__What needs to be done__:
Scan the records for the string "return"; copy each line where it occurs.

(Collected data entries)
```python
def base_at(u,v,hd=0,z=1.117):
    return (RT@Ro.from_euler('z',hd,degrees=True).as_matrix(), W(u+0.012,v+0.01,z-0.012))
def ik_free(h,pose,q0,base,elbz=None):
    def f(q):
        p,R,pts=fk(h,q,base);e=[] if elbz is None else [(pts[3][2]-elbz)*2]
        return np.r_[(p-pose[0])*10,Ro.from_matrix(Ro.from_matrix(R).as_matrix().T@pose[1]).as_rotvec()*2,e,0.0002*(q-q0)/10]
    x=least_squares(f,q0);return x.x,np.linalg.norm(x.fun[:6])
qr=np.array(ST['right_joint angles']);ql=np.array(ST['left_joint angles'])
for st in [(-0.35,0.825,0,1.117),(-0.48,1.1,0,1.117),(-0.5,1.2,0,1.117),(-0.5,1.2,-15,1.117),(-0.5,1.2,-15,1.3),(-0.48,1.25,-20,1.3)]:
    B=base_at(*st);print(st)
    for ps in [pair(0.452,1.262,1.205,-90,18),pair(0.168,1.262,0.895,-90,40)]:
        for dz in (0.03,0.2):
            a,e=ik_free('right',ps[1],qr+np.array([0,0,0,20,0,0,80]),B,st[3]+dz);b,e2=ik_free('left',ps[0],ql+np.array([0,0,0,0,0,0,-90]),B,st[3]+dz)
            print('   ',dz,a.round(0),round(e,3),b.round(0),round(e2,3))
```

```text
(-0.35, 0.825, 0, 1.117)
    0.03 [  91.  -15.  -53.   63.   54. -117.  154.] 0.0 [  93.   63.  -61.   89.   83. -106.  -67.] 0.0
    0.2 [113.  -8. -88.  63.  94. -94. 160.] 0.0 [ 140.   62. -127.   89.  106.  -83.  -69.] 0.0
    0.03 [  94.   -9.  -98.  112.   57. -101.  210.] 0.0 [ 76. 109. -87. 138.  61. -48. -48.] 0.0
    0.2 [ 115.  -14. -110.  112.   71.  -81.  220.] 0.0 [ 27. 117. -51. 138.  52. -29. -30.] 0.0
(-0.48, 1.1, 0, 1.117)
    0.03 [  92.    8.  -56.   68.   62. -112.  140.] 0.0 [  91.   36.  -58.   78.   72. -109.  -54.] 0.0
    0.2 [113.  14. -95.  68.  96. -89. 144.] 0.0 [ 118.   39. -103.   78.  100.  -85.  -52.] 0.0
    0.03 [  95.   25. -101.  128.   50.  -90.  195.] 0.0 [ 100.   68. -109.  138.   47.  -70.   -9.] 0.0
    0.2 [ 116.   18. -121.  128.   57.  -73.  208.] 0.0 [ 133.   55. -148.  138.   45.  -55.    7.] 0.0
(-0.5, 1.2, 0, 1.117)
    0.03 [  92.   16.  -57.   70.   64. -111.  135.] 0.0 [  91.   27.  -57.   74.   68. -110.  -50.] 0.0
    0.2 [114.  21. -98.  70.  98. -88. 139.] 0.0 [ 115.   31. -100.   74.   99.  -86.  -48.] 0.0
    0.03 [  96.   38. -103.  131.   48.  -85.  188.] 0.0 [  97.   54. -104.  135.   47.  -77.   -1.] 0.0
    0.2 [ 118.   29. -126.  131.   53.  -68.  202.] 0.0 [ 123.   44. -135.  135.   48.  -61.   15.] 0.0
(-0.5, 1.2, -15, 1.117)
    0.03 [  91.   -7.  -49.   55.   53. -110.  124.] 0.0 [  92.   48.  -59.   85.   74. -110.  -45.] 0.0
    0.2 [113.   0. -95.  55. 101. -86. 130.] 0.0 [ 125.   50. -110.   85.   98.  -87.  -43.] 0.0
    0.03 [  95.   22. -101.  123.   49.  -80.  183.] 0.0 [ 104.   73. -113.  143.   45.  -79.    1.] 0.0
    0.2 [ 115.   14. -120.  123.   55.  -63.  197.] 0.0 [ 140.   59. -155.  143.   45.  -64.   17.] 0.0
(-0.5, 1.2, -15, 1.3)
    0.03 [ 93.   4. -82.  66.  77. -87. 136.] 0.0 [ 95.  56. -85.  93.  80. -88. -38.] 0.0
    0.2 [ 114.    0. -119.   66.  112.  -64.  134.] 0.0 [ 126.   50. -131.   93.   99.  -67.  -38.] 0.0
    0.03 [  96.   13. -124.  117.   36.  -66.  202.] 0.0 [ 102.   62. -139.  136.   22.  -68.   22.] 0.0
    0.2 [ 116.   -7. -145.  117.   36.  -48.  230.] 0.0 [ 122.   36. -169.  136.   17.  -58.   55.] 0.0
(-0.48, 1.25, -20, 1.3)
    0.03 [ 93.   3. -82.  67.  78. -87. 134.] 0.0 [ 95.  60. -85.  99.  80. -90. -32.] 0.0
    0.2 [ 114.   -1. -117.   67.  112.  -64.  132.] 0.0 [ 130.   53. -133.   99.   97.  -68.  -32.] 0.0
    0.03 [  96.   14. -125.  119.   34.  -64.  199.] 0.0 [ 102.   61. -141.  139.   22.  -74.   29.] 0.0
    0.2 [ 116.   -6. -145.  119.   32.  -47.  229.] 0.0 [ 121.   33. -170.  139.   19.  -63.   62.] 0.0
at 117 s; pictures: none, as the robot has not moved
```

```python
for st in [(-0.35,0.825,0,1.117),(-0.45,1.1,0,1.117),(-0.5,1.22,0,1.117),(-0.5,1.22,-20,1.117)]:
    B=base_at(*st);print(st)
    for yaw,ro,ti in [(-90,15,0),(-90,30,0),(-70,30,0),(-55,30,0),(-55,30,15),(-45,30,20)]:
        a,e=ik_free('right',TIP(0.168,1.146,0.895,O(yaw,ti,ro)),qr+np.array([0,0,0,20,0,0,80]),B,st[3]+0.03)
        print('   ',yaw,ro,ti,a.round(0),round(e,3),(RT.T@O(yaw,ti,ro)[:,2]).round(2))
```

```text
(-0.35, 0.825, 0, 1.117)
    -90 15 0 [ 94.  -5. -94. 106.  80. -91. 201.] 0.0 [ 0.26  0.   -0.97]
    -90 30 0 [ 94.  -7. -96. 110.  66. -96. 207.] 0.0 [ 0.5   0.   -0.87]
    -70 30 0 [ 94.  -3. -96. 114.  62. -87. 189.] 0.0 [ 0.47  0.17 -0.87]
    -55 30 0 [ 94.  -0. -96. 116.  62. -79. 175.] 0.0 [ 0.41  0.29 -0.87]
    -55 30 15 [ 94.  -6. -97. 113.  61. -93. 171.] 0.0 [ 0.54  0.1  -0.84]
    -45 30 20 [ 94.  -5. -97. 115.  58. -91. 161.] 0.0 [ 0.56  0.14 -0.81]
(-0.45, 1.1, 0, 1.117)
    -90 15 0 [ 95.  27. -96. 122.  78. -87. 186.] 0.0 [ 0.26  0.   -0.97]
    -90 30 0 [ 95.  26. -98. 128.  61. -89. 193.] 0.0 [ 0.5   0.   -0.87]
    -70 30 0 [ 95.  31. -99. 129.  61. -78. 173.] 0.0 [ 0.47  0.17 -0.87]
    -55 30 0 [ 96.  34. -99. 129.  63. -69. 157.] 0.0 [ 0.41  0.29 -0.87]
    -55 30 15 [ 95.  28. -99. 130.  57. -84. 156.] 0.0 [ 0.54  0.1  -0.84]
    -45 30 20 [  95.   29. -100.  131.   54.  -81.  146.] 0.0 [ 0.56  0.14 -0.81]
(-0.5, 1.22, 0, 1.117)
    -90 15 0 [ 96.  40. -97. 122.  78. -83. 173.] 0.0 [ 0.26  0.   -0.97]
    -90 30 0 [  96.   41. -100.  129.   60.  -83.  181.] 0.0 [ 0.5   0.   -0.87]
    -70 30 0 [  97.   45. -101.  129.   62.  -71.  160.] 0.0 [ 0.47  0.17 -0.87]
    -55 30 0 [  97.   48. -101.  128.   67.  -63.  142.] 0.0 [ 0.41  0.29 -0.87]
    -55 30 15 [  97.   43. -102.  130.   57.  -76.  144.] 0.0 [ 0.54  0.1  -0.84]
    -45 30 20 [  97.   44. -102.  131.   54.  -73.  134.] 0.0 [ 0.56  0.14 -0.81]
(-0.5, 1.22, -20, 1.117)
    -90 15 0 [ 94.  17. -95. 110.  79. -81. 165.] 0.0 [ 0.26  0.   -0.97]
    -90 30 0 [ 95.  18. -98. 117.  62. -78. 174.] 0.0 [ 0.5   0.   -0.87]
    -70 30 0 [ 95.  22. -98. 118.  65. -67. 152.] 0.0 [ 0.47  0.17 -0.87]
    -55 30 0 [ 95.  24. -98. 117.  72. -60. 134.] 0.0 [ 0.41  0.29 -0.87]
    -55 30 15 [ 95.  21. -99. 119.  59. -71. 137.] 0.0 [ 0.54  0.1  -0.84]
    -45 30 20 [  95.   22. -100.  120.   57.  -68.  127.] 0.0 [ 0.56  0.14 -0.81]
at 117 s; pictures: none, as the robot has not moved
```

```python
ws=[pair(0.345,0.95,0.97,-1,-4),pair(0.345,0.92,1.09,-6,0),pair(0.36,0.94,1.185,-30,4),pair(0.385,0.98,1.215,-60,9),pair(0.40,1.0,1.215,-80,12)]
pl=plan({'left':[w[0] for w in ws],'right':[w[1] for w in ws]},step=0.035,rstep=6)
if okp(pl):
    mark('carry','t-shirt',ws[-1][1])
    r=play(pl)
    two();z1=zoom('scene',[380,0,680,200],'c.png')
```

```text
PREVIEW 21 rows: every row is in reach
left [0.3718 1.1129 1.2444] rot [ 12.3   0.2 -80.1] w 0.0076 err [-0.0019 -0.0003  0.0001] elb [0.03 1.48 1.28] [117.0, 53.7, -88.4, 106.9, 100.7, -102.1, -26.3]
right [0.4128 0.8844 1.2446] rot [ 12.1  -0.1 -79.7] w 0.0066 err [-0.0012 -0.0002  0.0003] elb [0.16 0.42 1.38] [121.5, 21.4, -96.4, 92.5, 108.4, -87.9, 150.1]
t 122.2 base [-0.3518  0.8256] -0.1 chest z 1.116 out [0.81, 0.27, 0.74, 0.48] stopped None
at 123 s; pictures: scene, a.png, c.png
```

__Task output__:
    return (RT@Ro.from_euler('z',hd,degrees=True).as_matrix(), W(u+0.012,v+0.01,z-0.012))
        return np.r_[(p-pose[0])*10,Ro.from_matrix(Ro.from_matrix(R).as_matrix().T@pose[1]).as_rotvec()*2,e,0.0002*(q-q0)/10]
    x=least_squares(f,q0);return x.x,np.linalg.norm(x.fun[:6])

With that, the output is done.